Microsoft preparing closure of EWS
Microsoft is preparing to retire Exchange Web Services (EWS) from Microsoft 365 and Exchange Online, marking the end of a technology that has powered email integrations and automation for nearly two decades. The company has now put firm dates on the transition, giving organizations a limited window to move to newer APIs.

Starting in October 2026, EWS will switch off by default in Exchange Online. Admins will still have the option to turn it back on for a while, but this is only meant as a temporary safety net. The real cutoff arrives on April 1, 2027, when EWS will stop working in Microsoft’s cloud services entirely. Microsoft has been clear that this deadline will not move.

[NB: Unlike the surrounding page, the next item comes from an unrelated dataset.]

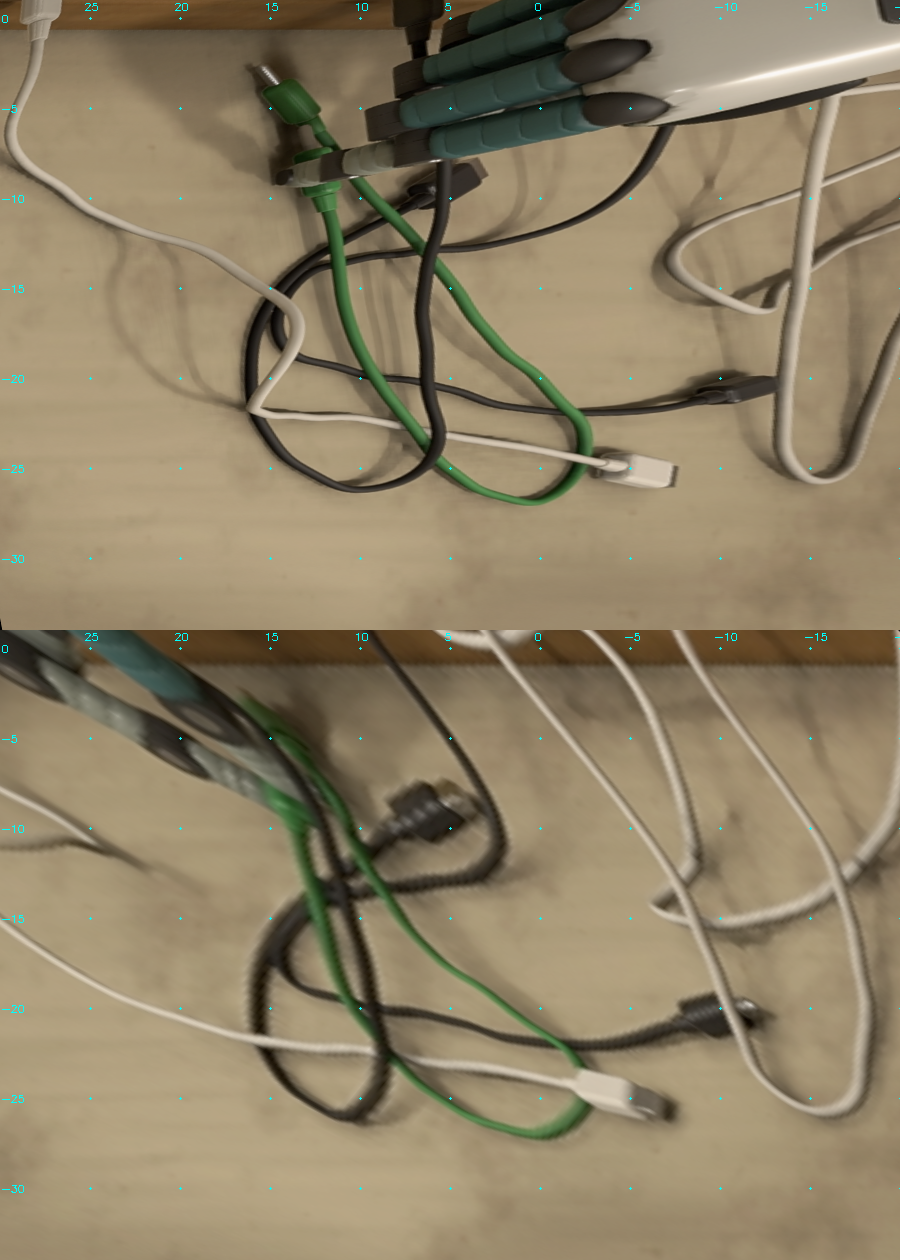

The change only affects cloud environments. If you’re running Exchange on-premises, EWS will continue to function. The retirement is part of Microsoft’s wider push to move customers toward modern authentication methods and newer interfaces like Microsoft Graph.
One interesting part of the transition is something Microsoft calls “scream tests.” These are short, planned outages where EWS is briefly disabled. The goal is simple: if something suddenly stops working, you’ve just discovered a dependency that needs to be replaced before the final shutdown.
Microsoft says the move is mainly about security and reliability. EWS was designed in a very different era of IT, and maintaining it alongside modern cloud security standards has become increasingly difficult.
To avoid surprises, Microsoft plans to send regular reminders through the Message Center. But the key takeaway is simple: if your environment still depends on EWS in the cloud, the time to plan migration is now, not next year.